The Quiet Never Seems To Last
The 30y TIPS auction on Monday appeared to be sloppy. With a 2.229% clearing rate, the issue was priced considerably south of where the WI market had been priced at the bidding deadline. Dealers, leading into the auction, had reported thin customer books, and clearly ended up owning the issue.
But looks can be deceiving, and this is one ‘Dutch treat’ that really should be a treat. This sloppy bond, I think, will clean up nicely over the next few days into month-end and should be easy to distribute. Some investors probably shied away from the auction because it was the first of a new series (30y TIPS); some because the indices do not include the issue until month-end; and some because the February maturity is a first for a TIPS issue and, although the 30-year tenor tends to blunt the impact of seasonality investors cannot really know where the market will price Feb seasonality compared to the usual Jan, April, and July maturities.
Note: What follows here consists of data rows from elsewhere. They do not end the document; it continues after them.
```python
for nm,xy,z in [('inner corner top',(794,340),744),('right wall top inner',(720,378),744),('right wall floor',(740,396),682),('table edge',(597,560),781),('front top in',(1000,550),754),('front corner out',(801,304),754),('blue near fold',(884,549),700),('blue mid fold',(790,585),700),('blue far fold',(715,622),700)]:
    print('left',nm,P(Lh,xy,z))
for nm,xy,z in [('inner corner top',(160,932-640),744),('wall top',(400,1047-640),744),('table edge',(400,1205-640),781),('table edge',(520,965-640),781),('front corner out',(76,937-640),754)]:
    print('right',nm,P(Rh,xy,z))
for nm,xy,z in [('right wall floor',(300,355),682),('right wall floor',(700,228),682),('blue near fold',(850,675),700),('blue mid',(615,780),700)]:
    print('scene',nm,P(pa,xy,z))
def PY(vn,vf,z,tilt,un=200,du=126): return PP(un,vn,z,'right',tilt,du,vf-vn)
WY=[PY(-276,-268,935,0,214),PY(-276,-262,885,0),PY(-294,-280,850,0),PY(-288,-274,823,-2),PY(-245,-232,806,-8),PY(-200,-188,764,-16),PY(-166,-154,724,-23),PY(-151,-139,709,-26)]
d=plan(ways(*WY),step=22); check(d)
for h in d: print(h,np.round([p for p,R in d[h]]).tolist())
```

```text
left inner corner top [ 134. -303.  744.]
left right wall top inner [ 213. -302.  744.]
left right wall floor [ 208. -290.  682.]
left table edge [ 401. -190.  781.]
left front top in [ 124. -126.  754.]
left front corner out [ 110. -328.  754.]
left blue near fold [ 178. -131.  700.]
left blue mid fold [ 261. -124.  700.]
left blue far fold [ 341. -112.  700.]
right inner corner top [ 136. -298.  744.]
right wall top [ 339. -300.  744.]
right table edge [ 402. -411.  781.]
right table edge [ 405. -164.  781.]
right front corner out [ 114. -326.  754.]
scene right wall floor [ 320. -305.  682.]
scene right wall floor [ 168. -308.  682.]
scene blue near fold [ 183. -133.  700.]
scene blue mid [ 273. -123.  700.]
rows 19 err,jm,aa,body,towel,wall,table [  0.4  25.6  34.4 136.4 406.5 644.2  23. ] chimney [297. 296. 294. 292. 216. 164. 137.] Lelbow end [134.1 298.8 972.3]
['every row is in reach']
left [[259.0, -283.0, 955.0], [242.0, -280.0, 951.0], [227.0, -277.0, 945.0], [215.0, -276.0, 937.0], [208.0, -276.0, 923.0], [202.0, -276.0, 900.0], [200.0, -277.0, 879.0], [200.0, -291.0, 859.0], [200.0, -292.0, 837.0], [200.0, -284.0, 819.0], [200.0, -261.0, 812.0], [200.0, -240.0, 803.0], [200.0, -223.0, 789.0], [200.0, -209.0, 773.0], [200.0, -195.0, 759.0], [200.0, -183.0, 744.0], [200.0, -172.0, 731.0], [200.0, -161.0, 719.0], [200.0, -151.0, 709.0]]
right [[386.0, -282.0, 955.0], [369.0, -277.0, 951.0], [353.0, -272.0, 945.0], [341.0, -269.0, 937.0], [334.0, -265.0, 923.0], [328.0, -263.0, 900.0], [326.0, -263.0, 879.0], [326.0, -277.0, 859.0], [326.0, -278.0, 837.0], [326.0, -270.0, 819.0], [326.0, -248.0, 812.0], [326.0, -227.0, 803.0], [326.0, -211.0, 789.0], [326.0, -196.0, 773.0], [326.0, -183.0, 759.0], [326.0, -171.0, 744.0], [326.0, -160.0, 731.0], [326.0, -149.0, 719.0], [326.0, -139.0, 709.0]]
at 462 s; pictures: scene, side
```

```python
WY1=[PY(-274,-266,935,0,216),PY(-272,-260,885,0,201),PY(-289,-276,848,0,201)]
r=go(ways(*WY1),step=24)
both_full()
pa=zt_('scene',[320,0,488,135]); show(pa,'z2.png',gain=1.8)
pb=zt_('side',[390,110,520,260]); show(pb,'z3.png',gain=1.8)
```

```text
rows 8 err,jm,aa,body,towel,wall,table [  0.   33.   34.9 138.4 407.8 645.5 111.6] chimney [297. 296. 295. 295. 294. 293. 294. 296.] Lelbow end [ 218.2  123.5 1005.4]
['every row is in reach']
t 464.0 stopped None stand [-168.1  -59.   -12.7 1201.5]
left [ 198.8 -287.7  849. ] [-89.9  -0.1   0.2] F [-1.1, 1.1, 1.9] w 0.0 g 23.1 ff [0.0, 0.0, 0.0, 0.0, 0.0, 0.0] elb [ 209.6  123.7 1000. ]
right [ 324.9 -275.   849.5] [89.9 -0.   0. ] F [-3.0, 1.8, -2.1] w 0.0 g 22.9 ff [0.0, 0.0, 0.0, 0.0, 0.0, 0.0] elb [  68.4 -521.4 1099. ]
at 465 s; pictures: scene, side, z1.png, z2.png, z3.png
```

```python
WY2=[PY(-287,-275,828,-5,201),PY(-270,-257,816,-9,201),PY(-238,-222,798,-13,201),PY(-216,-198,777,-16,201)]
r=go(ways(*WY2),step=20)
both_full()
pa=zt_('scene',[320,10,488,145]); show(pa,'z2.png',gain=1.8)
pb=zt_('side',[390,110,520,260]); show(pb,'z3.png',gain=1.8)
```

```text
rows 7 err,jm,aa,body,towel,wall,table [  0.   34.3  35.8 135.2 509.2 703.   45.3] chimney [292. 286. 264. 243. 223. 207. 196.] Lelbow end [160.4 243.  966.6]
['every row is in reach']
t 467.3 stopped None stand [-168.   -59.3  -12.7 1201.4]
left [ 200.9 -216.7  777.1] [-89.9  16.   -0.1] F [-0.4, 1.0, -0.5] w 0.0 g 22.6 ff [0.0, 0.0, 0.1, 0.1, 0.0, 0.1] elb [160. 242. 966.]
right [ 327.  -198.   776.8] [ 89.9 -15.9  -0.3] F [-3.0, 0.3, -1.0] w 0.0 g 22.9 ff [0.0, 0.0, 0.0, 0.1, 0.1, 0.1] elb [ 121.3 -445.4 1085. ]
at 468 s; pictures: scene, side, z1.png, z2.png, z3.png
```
(For the uninitiated: since TIPS settle to non-seasonally adjusted CPI-U, or NSA CPI for short, the pricing of the bonds reflects the relative advantage of receiving inflation compensation based on October/November prices (for January maturities) compared to January/February prices (for April maturities). Because consumer prices generally decline in December in the U.S., and because the final payment on a bond is based on final price index, principal redemptions in January are higher, all else equal, and April maturities trade at a discount to January maturities. But although derivatives folks can tell us where February maturities should trade, that is a far cry from telling us where they will trade since the bond market does not fully price seasonality).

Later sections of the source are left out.